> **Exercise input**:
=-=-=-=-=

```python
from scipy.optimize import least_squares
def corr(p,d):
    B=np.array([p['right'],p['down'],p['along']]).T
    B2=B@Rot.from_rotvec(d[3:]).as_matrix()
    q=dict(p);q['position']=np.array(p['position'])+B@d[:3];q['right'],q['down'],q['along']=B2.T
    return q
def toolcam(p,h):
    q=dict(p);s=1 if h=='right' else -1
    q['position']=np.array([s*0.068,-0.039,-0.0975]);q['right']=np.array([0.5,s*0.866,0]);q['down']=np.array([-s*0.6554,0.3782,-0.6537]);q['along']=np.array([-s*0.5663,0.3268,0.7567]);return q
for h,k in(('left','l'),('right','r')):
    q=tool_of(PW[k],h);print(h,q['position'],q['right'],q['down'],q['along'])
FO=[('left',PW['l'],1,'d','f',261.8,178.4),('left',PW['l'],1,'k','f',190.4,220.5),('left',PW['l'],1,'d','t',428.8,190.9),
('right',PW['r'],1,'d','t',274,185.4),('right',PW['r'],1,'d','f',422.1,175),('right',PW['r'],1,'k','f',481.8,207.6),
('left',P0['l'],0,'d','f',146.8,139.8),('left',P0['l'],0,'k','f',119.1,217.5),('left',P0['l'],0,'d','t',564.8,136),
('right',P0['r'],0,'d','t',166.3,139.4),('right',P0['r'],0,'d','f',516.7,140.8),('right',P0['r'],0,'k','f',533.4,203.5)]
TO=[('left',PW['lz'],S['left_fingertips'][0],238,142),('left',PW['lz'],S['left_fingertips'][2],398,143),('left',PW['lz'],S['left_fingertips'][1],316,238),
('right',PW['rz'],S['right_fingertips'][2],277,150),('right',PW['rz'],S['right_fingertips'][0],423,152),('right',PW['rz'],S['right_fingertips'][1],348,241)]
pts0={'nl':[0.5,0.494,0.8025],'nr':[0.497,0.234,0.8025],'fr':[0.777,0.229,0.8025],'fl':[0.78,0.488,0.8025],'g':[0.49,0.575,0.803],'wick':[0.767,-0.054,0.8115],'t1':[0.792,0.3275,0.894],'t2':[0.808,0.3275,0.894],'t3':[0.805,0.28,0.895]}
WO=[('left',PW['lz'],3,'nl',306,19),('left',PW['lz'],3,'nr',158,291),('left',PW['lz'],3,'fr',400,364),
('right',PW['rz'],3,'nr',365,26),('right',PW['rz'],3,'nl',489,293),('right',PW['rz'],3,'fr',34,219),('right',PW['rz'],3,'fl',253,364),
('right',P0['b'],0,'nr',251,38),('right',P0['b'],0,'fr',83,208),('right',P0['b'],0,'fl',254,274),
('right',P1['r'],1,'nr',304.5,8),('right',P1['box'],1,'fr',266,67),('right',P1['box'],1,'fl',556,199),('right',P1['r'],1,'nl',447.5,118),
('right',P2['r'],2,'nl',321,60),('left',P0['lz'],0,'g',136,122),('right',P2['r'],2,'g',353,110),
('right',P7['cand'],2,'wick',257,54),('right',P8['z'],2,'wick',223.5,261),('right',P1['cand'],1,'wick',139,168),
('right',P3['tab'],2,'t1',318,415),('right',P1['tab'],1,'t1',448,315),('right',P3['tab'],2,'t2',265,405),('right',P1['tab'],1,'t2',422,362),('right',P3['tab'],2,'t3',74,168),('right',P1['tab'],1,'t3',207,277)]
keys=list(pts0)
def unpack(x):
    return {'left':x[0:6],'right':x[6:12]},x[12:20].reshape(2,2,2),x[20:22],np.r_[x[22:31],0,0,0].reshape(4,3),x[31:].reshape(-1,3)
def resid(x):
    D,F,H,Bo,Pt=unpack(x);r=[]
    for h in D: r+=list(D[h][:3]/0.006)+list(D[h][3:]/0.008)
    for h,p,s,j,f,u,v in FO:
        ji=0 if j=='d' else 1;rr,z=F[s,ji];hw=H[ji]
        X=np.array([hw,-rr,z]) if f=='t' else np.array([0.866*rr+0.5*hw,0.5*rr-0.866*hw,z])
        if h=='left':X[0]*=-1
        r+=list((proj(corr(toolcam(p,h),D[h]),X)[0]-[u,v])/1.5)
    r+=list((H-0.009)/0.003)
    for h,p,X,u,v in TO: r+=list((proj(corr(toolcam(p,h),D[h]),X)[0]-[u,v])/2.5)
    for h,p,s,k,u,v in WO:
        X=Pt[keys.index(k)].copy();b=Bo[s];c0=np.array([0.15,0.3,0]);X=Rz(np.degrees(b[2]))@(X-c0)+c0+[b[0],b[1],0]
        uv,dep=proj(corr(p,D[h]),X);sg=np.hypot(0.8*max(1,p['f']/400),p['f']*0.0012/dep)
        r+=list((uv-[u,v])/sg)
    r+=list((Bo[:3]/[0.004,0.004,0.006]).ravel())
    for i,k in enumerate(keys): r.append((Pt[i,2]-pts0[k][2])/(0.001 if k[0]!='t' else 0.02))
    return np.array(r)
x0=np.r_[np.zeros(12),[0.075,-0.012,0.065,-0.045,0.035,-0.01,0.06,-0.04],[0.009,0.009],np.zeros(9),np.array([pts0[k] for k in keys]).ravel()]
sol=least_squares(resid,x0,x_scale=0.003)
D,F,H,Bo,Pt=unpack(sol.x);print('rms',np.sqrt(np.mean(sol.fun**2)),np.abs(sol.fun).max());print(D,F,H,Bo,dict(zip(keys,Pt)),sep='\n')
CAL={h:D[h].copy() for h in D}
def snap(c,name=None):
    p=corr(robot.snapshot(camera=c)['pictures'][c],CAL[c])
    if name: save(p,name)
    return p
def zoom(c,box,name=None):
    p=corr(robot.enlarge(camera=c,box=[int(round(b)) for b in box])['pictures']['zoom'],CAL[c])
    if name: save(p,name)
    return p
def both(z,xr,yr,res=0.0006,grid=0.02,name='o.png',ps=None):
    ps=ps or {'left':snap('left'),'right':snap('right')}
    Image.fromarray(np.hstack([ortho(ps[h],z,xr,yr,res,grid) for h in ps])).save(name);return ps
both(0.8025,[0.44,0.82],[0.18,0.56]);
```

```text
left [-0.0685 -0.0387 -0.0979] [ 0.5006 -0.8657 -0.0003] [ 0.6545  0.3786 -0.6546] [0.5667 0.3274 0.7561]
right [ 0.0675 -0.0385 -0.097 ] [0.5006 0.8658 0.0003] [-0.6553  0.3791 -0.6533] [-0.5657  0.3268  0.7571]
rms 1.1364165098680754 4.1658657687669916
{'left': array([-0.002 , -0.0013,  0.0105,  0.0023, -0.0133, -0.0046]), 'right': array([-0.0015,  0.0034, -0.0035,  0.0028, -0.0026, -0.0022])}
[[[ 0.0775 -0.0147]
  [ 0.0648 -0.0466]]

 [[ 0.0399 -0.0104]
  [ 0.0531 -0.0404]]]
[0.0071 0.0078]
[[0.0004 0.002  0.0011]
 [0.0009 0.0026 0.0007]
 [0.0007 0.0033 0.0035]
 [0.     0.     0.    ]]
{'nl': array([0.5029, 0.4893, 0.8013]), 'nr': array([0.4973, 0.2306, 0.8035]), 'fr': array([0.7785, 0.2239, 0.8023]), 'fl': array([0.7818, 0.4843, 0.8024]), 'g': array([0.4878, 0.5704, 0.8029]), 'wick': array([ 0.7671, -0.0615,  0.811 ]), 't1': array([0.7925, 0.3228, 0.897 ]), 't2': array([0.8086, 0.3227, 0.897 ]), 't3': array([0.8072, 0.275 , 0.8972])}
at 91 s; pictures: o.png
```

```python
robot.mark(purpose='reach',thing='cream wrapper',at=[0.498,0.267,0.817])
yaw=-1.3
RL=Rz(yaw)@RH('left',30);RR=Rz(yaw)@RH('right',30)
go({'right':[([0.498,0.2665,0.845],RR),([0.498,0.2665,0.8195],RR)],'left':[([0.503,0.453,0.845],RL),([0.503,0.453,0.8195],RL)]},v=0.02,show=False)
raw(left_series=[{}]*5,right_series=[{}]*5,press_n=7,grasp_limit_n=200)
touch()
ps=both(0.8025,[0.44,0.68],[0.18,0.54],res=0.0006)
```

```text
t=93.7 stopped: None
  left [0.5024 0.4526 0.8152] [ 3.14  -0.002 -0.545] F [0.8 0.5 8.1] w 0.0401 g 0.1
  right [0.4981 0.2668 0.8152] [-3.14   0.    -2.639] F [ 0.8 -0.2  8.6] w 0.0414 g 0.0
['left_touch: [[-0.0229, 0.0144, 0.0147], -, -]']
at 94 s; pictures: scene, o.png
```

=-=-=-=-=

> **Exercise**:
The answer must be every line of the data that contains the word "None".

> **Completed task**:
def snap(c,name=None):
def zoom(c,box,name=None):
def both(z,xr,yr,res=0.0006,grid=0.02,name='o.png',ps=None):
t=93.7 stopped: None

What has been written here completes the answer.